1. Supported Systems.
2. Threadscope Profiling Tools
NOTICE
------
ThreadScope support is currently broken and therefore unsupported. We have
plans to fix it for a future release.
Supported Systems
-----------------
Threadscope uses the RDTSCP or RDTSC instructions found on some x86 and x86_64
processors to get fast, high precision timing information. These instructions
read the time stamp counter (TSC), this is incremented for every clock cycle.
Processors must increment this at a constant rate, regardless of their power
state, (see /proc/cpuinfo for constant_tsc).

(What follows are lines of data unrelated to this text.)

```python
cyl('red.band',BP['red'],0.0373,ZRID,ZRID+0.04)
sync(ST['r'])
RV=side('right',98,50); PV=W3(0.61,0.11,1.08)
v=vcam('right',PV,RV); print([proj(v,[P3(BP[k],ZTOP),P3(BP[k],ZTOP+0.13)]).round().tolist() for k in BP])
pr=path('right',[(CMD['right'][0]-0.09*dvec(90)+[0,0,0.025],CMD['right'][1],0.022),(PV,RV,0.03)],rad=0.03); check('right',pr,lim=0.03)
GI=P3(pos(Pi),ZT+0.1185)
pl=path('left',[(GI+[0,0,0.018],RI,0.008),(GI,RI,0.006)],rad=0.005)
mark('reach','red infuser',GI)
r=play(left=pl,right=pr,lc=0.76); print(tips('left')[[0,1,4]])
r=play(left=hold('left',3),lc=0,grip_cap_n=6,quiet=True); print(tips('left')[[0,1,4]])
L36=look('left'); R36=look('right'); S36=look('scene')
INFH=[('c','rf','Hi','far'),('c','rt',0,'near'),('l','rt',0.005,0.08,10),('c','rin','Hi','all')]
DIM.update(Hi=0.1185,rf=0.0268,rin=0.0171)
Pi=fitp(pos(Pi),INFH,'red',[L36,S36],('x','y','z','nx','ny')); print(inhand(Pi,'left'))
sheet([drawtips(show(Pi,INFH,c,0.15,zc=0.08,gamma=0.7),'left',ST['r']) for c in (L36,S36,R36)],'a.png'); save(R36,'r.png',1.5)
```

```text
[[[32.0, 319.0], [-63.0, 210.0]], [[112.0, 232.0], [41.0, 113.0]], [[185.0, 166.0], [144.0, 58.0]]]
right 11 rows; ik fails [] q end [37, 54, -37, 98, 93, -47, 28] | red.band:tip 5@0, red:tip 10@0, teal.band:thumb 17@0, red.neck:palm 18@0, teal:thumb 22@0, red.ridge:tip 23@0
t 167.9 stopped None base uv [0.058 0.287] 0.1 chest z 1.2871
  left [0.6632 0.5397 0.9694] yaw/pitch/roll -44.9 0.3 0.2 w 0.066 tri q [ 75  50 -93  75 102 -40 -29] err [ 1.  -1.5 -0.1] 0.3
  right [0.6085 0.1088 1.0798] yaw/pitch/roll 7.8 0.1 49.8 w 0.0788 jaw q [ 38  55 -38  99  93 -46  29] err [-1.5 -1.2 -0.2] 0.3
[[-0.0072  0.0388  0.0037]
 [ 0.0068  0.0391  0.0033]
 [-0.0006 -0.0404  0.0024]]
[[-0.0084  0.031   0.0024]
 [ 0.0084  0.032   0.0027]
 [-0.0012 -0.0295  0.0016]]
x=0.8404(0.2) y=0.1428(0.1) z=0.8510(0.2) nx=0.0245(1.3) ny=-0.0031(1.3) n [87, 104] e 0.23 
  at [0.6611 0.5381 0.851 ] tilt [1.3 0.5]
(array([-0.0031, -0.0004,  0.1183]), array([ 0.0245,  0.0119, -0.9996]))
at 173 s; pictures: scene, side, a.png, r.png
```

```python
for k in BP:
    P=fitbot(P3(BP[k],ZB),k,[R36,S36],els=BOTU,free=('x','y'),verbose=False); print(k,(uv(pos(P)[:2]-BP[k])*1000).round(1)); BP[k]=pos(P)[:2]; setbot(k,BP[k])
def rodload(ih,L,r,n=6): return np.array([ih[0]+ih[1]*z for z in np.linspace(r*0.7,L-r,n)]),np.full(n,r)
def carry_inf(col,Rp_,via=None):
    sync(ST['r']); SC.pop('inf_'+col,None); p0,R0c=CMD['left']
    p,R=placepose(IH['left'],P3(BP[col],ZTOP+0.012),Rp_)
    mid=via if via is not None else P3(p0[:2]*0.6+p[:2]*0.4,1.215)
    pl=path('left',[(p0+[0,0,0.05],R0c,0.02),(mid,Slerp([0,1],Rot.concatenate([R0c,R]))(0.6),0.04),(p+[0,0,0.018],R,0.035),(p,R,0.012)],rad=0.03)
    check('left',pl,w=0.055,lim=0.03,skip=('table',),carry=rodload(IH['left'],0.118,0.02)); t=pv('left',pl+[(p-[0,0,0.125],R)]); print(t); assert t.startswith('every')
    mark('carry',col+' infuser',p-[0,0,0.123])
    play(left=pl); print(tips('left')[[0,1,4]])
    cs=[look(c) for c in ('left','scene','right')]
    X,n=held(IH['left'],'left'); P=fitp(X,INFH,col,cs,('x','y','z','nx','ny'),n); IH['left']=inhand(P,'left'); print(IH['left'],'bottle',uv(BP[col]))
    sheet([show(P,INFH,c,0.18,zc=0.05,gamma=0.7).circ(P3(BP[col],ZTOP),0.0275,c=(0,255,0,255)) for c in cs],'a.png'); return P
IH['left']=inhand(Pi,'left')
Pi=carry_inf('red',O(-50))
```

TSC must also be synchronised between processors in the same system, although
it may be possible to work around this, let me know if you have such a system
(See contact info).
AMD processors do not seem to store their clock frequency in their brand ID
string. On these systems Theadscope profiles are not to scale since clock
counts cannot be converted into time in nanoseconds. The threadscope profile
will count one nanosecond for each clock tick.
I have had success with the following processors:
Intel Core2
Intel Xeon CPU X5472 (in a dual socket system).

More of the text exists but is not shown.